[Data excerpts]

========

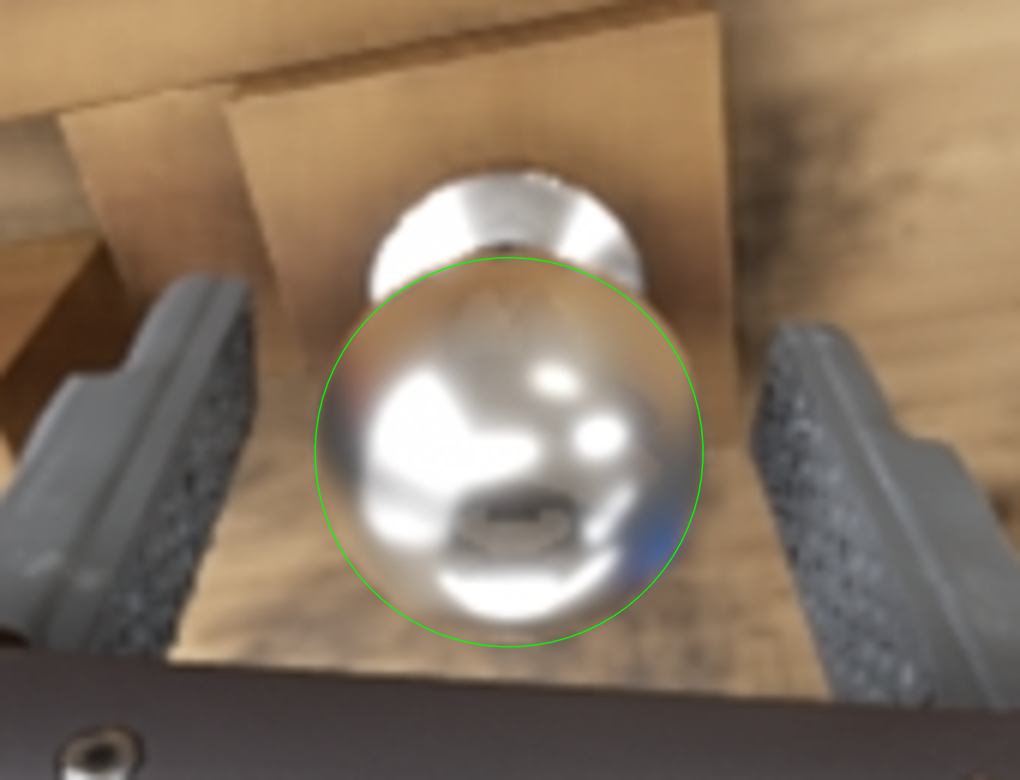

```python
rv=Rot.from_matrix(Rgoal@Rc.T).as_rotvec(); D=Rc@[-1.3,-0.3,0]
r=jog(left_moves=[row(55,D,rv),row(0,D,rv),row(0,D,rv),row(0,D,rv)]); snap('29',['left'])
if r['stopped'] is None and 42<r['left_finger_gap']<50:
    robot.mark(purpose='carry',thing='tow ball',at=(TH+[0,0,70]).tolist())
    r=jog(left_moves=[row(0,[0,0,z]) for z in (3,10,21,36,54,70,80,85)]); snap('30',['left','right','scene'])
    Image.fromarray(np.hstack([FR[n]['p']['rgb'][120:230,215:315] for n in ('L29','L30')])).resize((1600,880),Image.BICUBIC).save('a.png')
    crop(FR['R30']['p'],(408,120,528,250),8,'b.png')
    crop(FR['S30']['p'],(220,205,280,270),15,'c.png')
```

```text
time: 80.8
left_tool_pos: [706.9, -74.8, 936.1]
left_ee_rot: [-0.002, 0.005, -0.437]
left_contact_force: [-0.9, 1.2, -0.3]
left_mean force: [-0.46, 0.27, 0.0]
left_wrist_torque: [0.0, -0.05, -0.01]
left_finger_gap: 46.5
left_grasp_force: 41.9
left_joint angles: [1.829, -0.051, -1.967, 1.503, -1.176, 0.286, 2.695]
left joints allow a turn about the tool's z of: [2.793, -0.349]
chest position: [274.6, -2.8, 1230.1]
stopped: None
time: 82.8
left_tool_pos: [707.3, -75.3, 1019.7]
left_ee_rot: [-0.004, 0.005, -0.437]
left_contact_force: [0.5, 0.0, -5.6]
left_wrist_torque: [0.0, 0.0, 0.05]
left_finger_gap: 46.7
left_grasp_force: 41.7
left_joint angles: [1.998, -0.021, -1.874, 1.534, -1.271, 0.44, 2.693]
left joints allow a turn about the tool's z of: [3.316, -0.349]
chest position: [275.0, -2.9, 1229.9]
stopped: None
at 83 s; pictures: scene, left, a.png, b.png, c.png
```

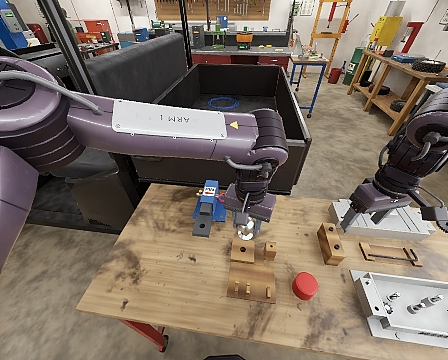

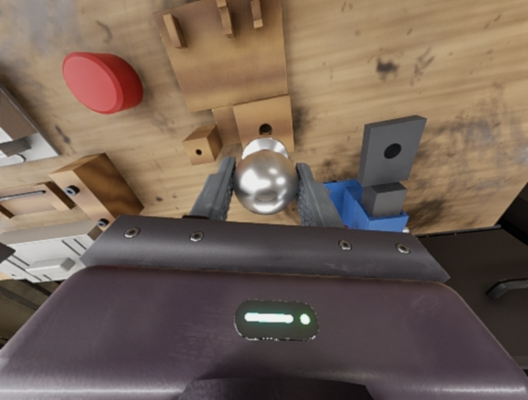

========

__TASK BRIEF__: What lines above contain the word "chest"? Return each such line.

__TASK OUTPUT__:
chest position: [274.6, -2.8, 1230.1]
chest position: [275.0, -2.9, 1229.9]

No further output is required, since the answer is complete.